Dresden / Semperoper: 4. SYMPHONIEKONZERT DER SÄCHSISCHEN STAATSKAPELLE DRESDEN 1. 12. 2013

Unbenannt
Rudolf Buchbinder bei der Sächsischen Staatskapelle       Foto: Matthias Creutziger

 Eigentlich sollte dieses Symphoniekonzert das Debüt von Franz Welser-Möst bei der Sächsischen Staatskapelle Dresden werden. Rudolf Buchbinder, Capell-Virtuos der Saison 2010/2011, in der er mit zwei Beethoven-Konzerten als Solist auftrat sowie – in einem Sonderzyklus – sämtliche Klaviersonaten Beethovens, deren Mitschnitt inzwischen als preisgekrönte CD-Box (Sony Music) vorliegt, interpretierte, war als Solist der „Rhapsodie über ein Thema von Paganini für Klavier und Orchester“ (op. 38) von Sergej Rachmaninow vorgesehen. Außerdem waren die deutsche Erstaufführung des „Neuen Orchesterwerkes (2013)“ von Wolfgang Rihm, dem aktuellen  Capell-Compositeur, und die 6. Symphonie von Dmitri Schostakowitsch vorgesehen, was unbedingt interessant gewesen wäre.

 Krankheitsbedingt musste Welser-Möst leider absagen. In der Kürze der Zeit wurde Buchbinder in seiner Doppelfunktion als Pianist und „Dirigent“ zum „Retter in der Not“ und das Programm zu einem reinen Beethoven-Programm mit zwei Klavierkonzerten – sehr zur Freude des Publikums.

 Erst vor wenigen Tagen hatte Buchbinder sämtliche Klavierkonzerte von Ludwig van Beethoven mit den Wiener Philharmonikern in Peking und Tokyo aufgeführt und das Publikum zu Begeisterungsstürmen hingerissen. Jetzt spielte – und „dirigierte“ – er in diesem Konzert die beiden  „Klavierkonzerte Nr. 1 C‑Dur“ (op. 15) und „Nr. 5“ Es‑Dur (op. 73), zwei Werke, die die Sächsische Staatskapelle (neben vielen anderen) wohl auch ohne Dirigent „im Schlafe“ spielen kann. Die Musikerinnen und Musiker der von der „Opernwelt“ zum Orchester des Jahres gewählten Staatskapelle waren aber „hellwach“ und spielten „wie die Götter“ mit feinsten Solopassagen, kongenialen Streichern, stilvoll unterstreichender Pauke und sehr feinsinnigen Bläsern (abgesehen von minimalen Ungenauigkeiten bei einem Einsatz, der aber kaum ins Gewicht fiel und von den späteren vorzüglichen Einsätzen „überdeckt“ wurde). Allein die „Korrespondenz“ zwischen Klavier und Bläsern im letzten Satz des 1. Klavierkonzertes war voller Harmonie. Solist und Orchester verstanden sich „blind“, auch ohne (expliziten) Dirigenten. Es war ein wechselseitigen Geben und Nehmen und Sympathie auf beiden Seiten.

 Buchbinder „leitete“ die Konzerte vom Konzertflügel aus, aber seine  starke Seite ist nun einmal das Klavierspiel, das er meisterhaft beherrscht.
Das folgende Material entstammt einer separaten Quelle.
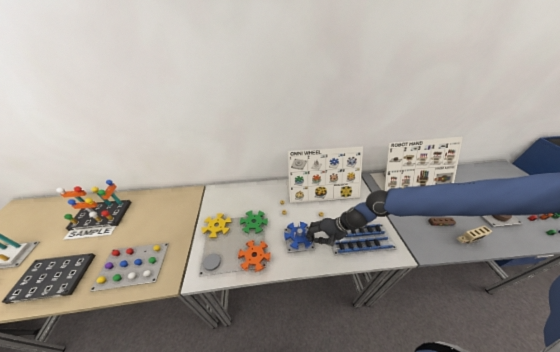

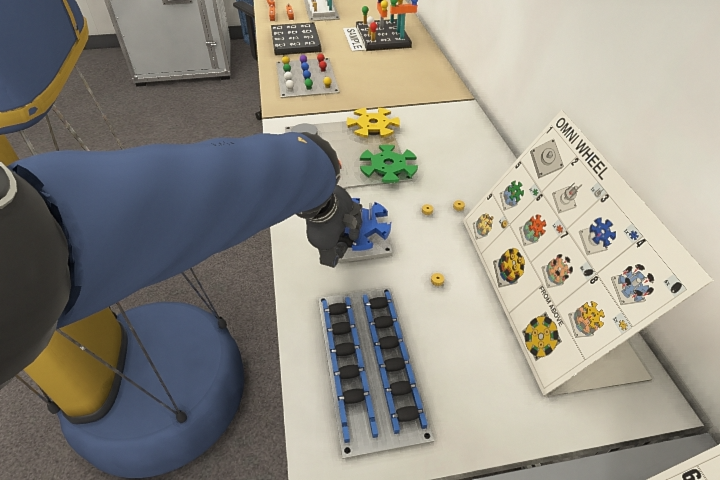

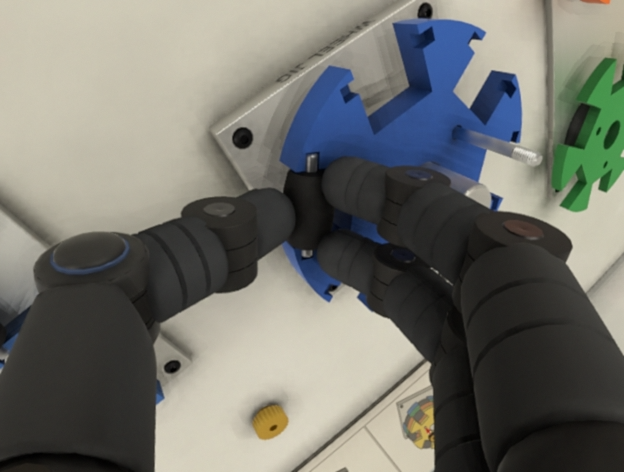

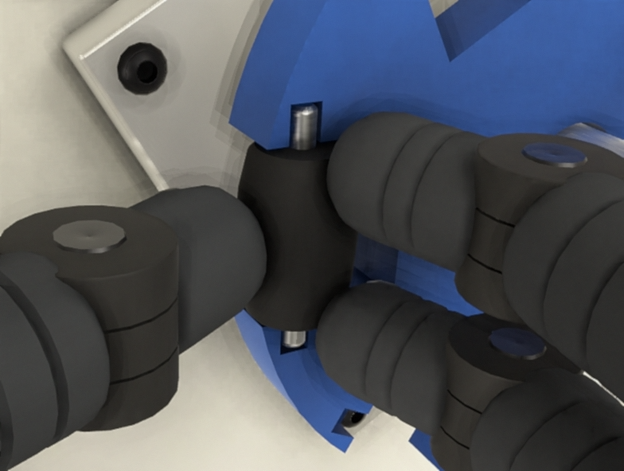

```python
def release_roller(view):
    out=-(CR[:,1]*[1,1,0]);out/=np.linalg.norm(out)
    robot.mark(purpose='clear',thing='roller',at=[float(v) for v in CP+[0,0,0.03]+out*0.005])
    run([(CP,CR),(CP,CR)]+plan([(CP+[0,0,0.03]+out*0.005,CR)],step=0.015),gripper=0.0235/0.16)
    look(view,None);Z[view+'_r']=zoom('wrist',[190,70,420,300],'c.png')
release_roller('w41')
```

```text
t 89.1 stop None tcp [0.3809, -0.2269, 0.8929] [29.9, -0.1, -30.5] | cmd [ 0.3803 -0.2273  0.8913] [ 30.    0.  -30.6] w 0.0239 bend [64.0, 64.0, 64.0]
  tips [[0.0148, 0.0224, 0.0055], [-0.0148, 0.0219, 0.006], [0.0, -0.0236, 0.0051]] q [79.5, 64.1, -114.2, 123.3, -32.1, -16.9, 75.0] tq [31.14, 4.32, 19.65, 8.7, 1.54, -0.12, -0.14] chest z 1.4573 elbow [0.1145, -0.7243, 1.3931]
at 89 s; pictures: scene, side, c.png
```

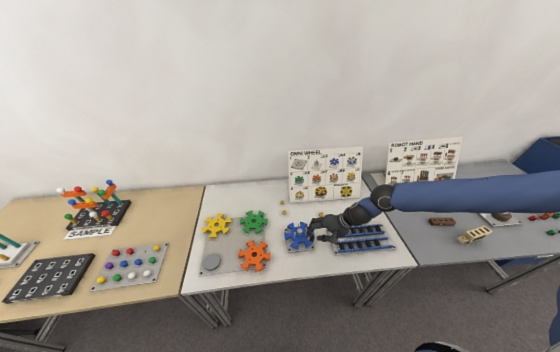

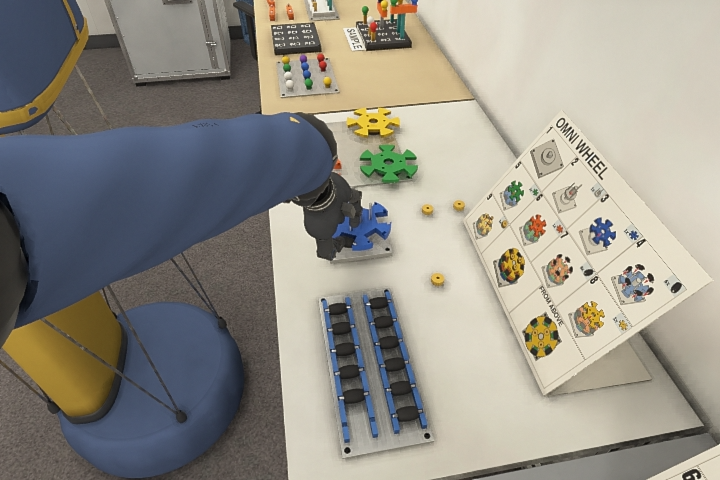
Mancher Purist mag einige, kleine Unstimmigkeiten bei den Einsätzen bemängelt haben, aber was ist das schon gegenüber den vielen wunderbaren Passagen, wo Auffassung und Ausführung beider Seiten so völlig übereinstimmten, und das auf sehr hohem Niveau. Solist und Orchester erweckten gemeinsam die Geistes- und Gefühlswelt Beethovens zu neuem Leben.

 Buchbinder lebt mit Beethovens Klaviermusik auf „du und du“. Sie ist sein Lebenselixier. Seine wunderbar klingende, variable und sehr farbenreiche Anschlagskunst, von sensibel zart bis herzhaft, aber nie hart, die von ihm beherrschten musikalischen Linien und ihre kantable Ausführung, seine flüssig perlenden Läufe – all das ist für die Wiedergabe von Beethovens Musik „wie geschaffen“, für ihn aber selbstverständlich und nie Selbstzweck, sondern die Voraussetzung für eine möglichst adäquate, vergeistigte Wiedergabe.

 Es war ein genussreiches Konzert, was Wunder, dass Buchbinder am Ende neben Blumen auch eine Gourmetplatte überreicht wurde, wofür er sich wie für den überaus herzlichen Applaus des Publikums als echter (Wahl-)Wiener mit einer  „Johann-Strauß-Paraphrase“, deren köstliche Variationsweise vom zitierten Straußwalzer über Beethovens Kompositionsweise bis zu einem fulminanten Schluss in Franz-Liszt-Manier reicht, bedankte.